The New Cold War?

The current rivalry between the United States and China has much less in common with the Cold War than with the old Russia-China tensions. For the Cold War was, as common parlance would have it, “a clash of ideologies,” whereas today’s semi-hostile relations between the U.S. and China are really just a turf war between ideological allies whose respective self-interested ambitions have inevitably come into conflict.

The phrase “a clash of ideologies” was always a misnomer at best, and a deliberate misrepresentation at worst, as it infused all discussion of the old East-West conflict with a heavy dose of implicit moral relativism. The Cold War, described this way, seemed to be reducible to a disagreement between two theories of how to tend to the public good, such that the key terms of the debate became “efficiency,” “realism,” and “success,” rather than the only true or relevant ground of the conflict, freedom vs. tyranny. 

Today, however, the entire West, and the United States most emphatically, is ruled by variations on Marxism, with the U.S. government itself currently consisting of, and aligned with, many overtly Marxist individuals and groups, and awash in overt sympathizers with the Chinese Communist Party. Hence, there is no significant “ideological divide” between Washington and Beijing, but only disputes about trade practices (Donald Trump had a large role in fostering that stupidity), spying, and of course global influence. The fact that the latter issue, global influence, was often treated as the real source of disagreement between the U.S. and the Soviet Union is merely a product of the relativistic attitude toward the conflict among left-leaning academics and diplomats. In fact, territorial preeminence was only an accidental feature of the Cold War — whether any given players involved on either side fully understood this — since that conflict was, at its essence, really a fight to resist a tyrannical force bent on imposing enslavement on all mankind. In other words, the Cold War was not a “clash of ideologies”; it was a clash between political philosophy as such and thuggery as such — between reason and violence — in which one side aimed to negate political theory and rational discussion outright in favor of the rule of brute force and universal compliance.

And that fundamental dispute between philosophy and force, reason and compulsion, freedom and bondage, is exactly what is lacking in the current U.S.-China conflict, which is truly more like an increasingly nasty sibling rivalry than like a genuine war between those who would be free and those who would enslave them. The U.S. government, right down to its sinews, is in fundamental agreement with China about goals and methods. The only real dispute is about who should have the leading role in defining these shared goals and administering these agreed-upon methods for the rest of the world.

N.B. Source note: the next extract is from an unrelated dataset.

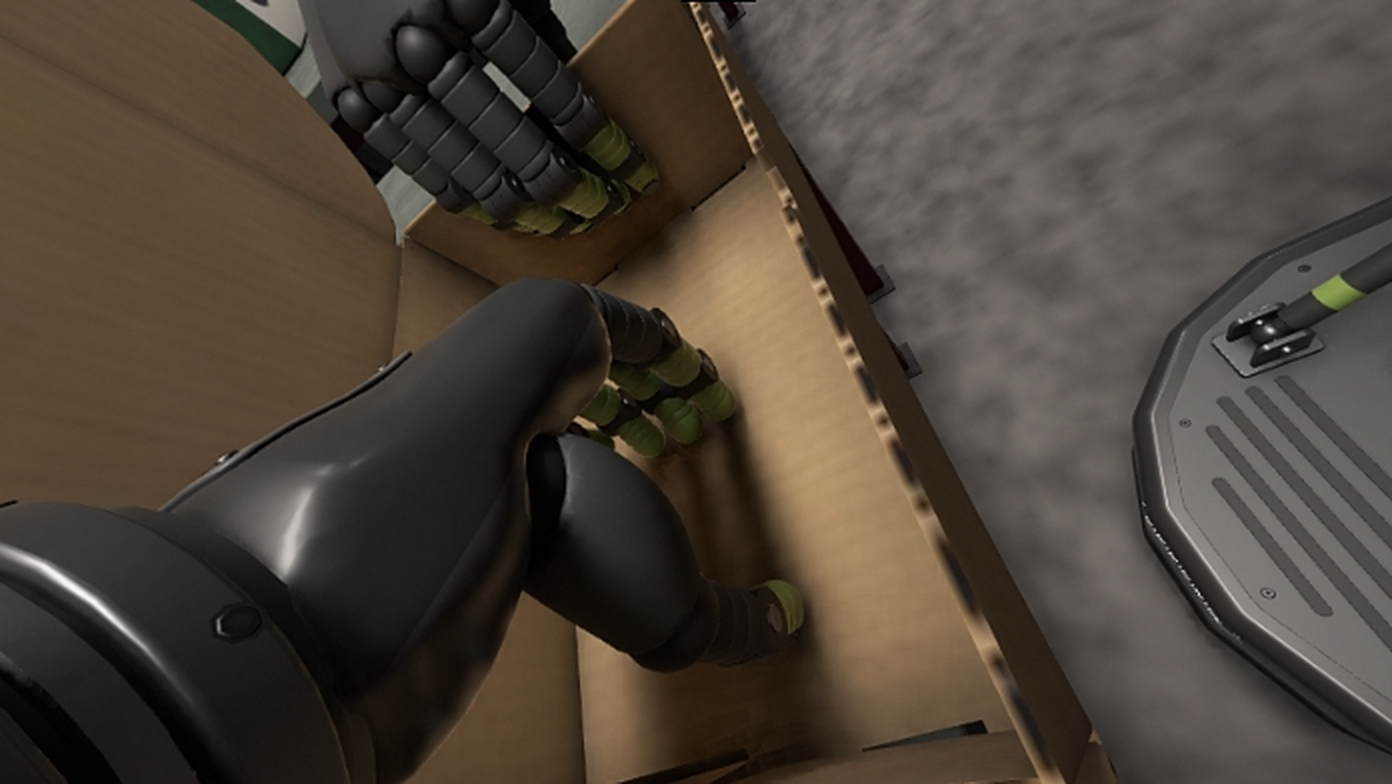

There are two clear implications of this historical shift from the intellectual and moral terms of the Cold War to a mere rivalry between neo-Marxist allies. First, Russia won the Cold War — she “buried” the West, just as Nikita Khrushchev promised. Second, following from the properly understood nature of the Cold War, as explained above, universal enslavement is here — there is no geopolitical voice of freedom and mankind today, no defense of reason and political philosophy against the premises and aims of tyranny.